Ingredients for 1 servings:
- 5 eggs
- 200 g sugar
- 1 packet of vanilla sugar
- 150 g butter
- 125 g flour
- 75 g cornstarch
- 1 tsp baking powder
- 3 tbsp lemon juice
- 250 g butter, soft
- 500 g powdered sugar
- e.g. lemon juice
- n. B. lemon zest
- 1 package of chocolate coating, dark
Instructions
Working time approx. 1 hour 30 minutes; Rest time approx. 2 hours; Cooking/baking time approx. 25 minutes; Total time approx. 3 hours 55 minutes
For the lemon bases, preheat the oven to 200°C (top/bottom heat). Separate the eggs. Beat the egg whites until stiff peaks form. Beat the egg yolks with the sugar and vanilla sugar until fluffy. Melt the butter in a double boiler and let it cool. Stir the cooled butter into the egg yolk mixture. Mix the flour, cornstarch, and baking powder and stir into the mixture. Stir in the baking powder. Lightly fold in the beaten egg whites. Pour the batter into a springform pan and bake for 20-25 minutes at 160°C (top/bottom heat). Let it cool. For the cream, beat the butter with lemon juice until fluffy—it can taste very lemony.

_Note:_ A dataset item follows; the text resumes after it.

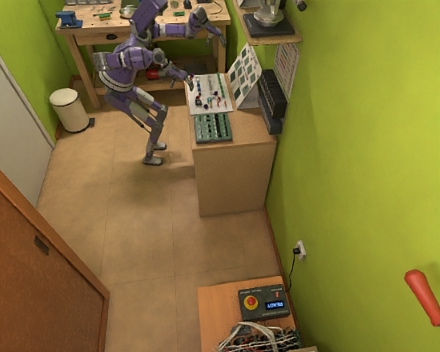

Gradually sift in 400g of powdered sugar and stir in. If you like, add a little more lemon zest and stir in. If the cream is too soft and not spreadable, add the remaining powdered sugar and stir in. Halve the cooled base to create two equally thick layers. Place the first layer on a cake plate and spread a thick layer of frosting over the top. Then place the second layer on top and spread the frosting over the entire cake. Melt the glaze in a water bath and cover the cake either completely or in strips. Refrigerate the cake for at least 2 hours.